House lust
As a woman I've heard lots about the 'biological clock' that's supposed to be ticking inside me like a bomb. You know what? I've never heard a tick. Not once. Not even when I've been in the presence of uber-cute, precocious babies. Nope. So either my clock is broken or missing or the whole damn idea is a myth. But lately, I've been experiencing something else in a profound must-have, want-now, can't-wait way. House lust.
I want a house. I want a roof and windows and nice wooden floors and a fireplace. Please, please, a fireplace! I'd like a wee yard too because it's hard for me to conceive of 'house' without a bit of land (blame my semi-rural upbringing.) I want to fill the house with furniture I bought and decorate it with colors I like and bake masses of cookies in the kitchen (but not for future children--still no ticking!)

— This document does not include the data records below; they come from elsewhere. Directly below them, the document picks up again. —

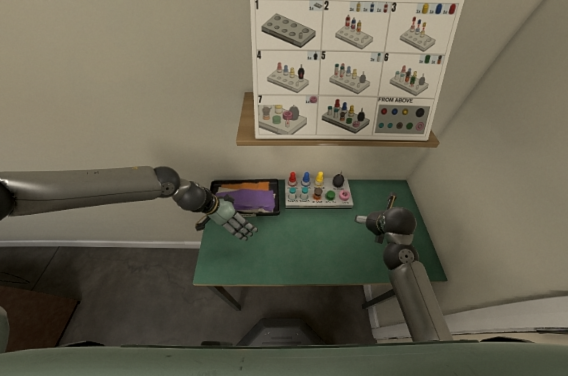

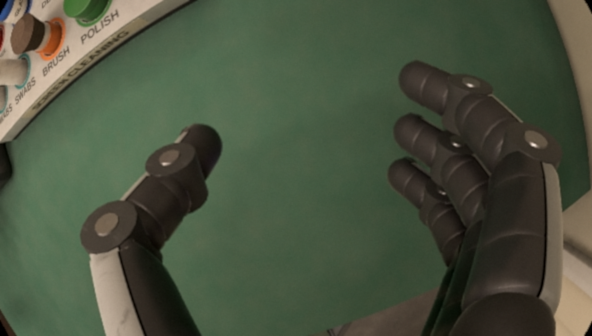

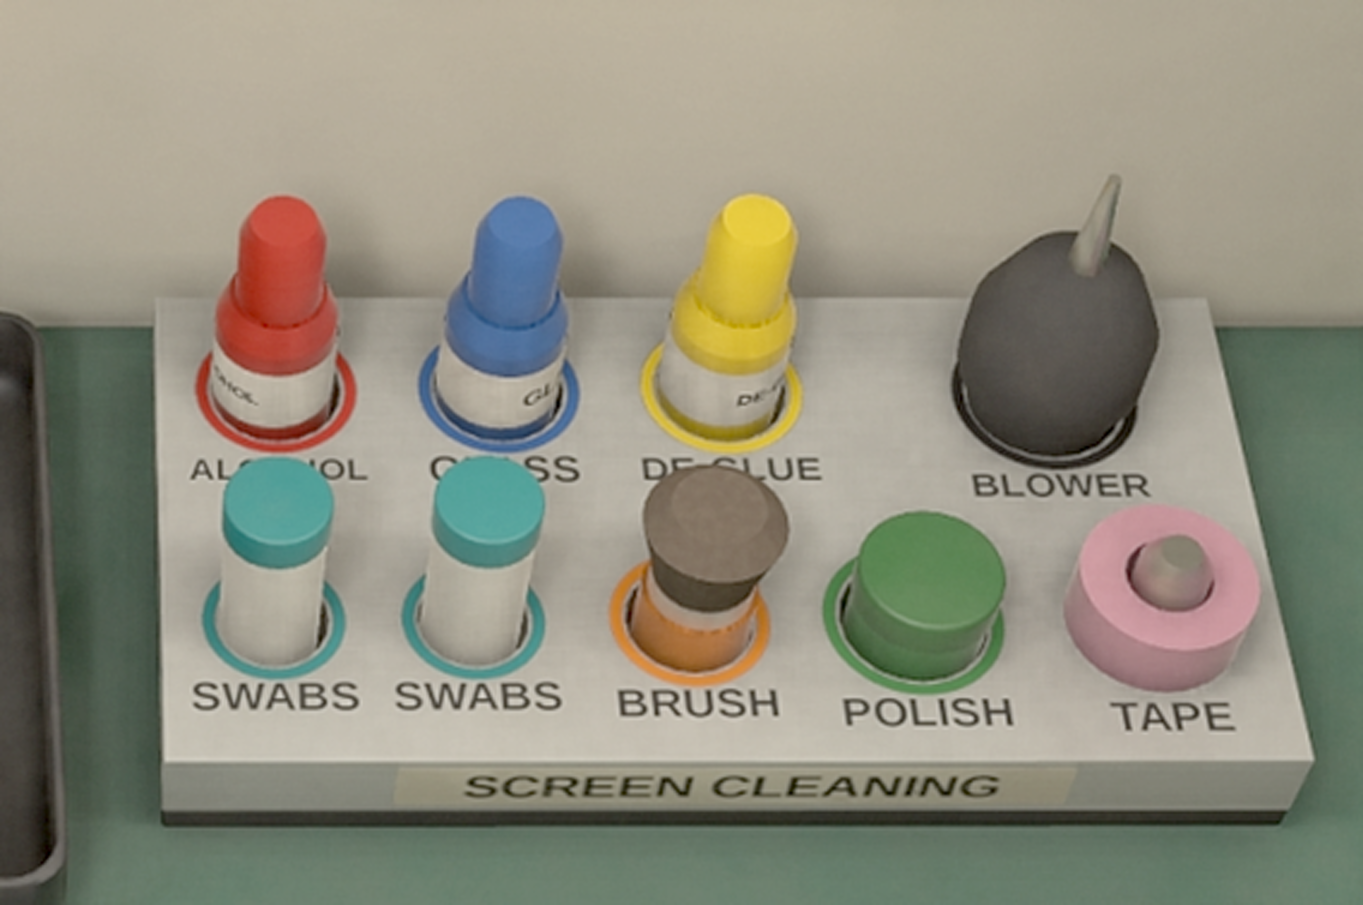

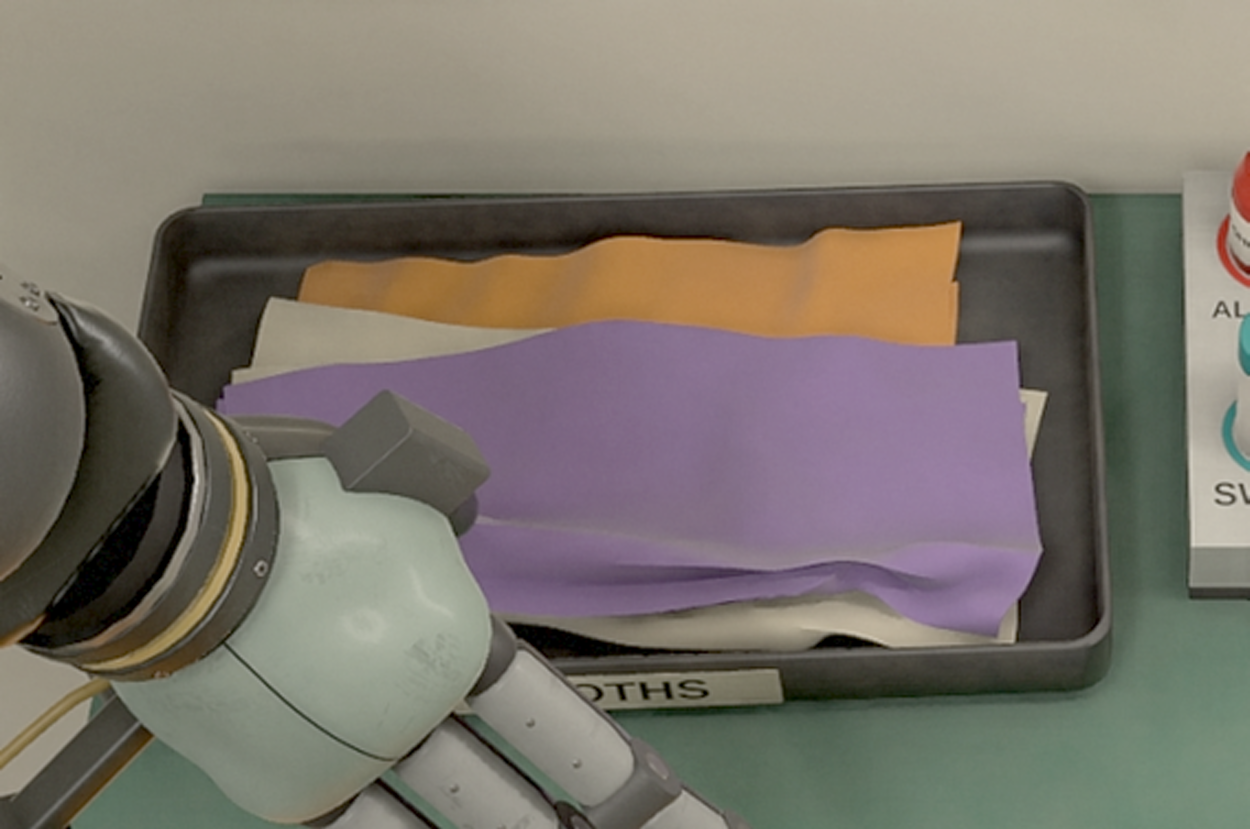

I've been perusing the Sunday Real estate section and browsing Craigslist for properties for sale. I'm getting familiar with the real estate lingo. Cozy=frigging tiny. As is=major work needed. Just gut renovated=expensive. Most of the listings don't stir me from my Goldilocks inspired criticisms. Too small, too big, etc. But occasionally I see one that makes my heart go pitter-patter (and then I remember I have an erratic heart beat so I discount that). But once in every two thousand listings I see one for sale that makes me wish I had money with which to purchase said house. Then I go look at my savings account in the hopes that the money has somehow gotten infused with rabbit-DNA and has begun breeding! (That hasn't happened...yet.)
But until then I have hope and house lust.